Para poder guardar archivos en medios ex­traí­bles, como las memorias USB, se necesita un sistema de archivos. Si no se dispone de tal sistema o el sistema está dañado, puede co­n­fi­gu­rar­se uno ma­nua­l­me­n­te fo­r­ma­tea­n­do la unidad. Para ello hay que tener en cuenta, entre otras cosas, que el sistema de archivos escogido ha de ser co­m­pa­ti­ble con el sistema operativo del ordenador al que se quiera conectar la memoria.
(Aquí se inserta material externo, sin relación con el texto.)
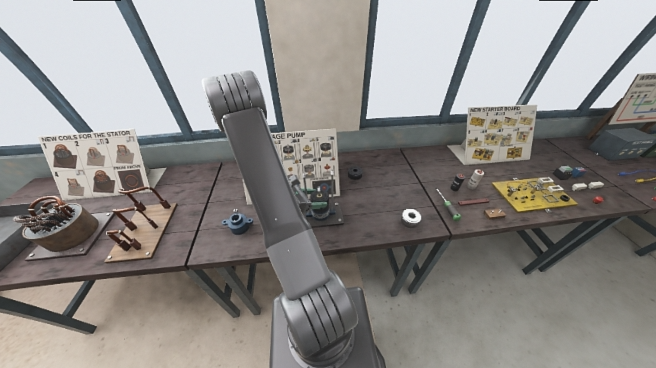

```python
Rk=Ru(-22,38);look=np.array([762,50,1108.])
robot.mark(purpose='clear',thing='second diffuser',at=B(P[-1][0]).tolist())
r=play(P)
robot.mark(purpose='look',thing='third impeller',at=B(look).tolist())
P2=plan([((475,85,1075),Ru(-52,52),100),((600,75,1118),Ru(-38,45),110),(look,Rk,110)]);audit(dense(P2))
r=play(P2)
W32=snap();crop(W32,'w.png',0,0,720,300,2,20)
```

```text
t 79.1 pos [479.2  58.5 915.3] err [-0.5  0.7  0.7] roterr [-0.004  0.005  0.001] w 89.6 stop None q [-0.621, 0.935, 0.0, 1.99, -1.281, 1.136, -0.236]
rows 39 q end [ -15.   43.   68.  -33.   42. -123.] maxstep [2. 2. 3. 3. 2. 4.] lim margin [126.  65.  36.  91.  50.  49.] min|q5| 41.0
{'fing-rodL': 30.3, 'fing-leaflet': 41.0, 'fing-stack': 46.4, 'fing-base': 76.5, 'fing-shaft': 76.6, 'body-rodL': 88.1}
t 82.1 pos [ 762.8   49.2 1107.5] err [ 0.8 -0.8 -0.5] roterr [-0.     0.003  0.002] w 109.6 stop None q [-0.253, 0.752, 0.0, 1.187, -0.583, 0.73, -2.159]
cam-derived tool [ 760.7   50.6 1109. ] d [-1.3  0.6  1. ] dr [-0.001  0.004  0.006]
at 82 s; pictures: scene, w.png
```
Es probable que el stick ya incluya un sistema de archivos que se quiera re­em­pla­zar por otro. En este artículo te mostramos qué sistemas de archivos tienes a tu di­s­po­si­ción y cómo formatear una memoria USB desde un ordenador Windows.

¿Qué sistema de archivos conviene usar para formatear una memoria USB?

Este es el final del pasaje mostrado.